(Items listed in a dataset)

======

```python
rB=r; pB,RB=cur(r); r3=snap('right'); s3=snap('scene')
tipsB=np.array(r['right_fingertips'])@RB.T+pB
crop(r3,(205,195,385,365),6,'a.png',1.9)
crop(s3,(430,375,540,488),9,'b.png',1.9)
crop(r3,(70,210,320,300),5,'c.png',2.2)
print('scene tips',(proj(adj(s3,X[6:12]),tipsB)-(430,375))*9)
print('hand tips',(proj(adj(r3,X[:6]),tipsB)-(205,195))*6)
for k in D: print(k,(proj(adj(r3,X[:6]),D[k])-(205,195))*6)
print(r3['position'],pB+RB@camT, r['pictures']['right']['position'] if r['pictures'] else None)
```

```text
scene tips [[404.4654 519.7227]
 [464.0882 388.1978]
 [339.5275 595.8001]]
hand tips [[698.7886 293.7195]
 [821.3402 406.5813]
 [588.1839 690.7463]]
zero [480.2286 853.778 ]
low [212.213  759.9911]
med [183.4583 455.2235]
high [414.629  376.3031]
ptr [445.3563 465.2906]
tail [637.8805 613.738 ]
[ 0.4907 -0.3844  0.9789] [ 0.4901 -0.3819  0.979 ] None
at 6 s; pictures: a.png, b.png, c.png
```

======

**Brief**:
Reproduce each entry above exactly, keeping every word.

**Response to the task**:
```python
rB=r; pB,RB=cur(r); r3=snap('right'); s3=snap('scene')
tipsB=np.array(r['right_fingertips'])@RB.T+pB
crop(r3,(205,195,385,365),6,'a.png',1.9)
crop(s3,(430,375,540,488),9,'b.png',1.9)
crop(r3,(70,210,320,300),5,'c.png',2.2)
print('scene tips',(proj(adj(s3,X[6:12]),tipsB)-(430,375))*9)
print('hand tips',(proj(adj(r3,X[:6]),tipsB)-(205,195))*6)
for k in D: print(k,(proj(adj(r3,X[:6]),D[k])-(205,195))*6)
print(r3['position'],pB+RB@camT, r['pictures']['right']['position'] if r['pictures'] else None)
```

```text
scene tips [[404.4654 519.7227]
 [464.0882 388.1978]
 [339.5275 595.8001]]
hand tips [[698.7886 293.7195]
 [821.3402 406.5813]
 [588.1839 690.7463]]
zero [480.2286 853.778 ]
low [212.213  759.9911]
med [183.4583 455.2235]
high [414.629  376.3031]
ptr [445.3563 465.2906]
tail [637.8805 613.738 ]
[ 0.4907 -0.3844  0.9789] [ 0.4901 -0.3819  0.979 ] None
at 6 s; pictures: a.png, b.png, c.png
```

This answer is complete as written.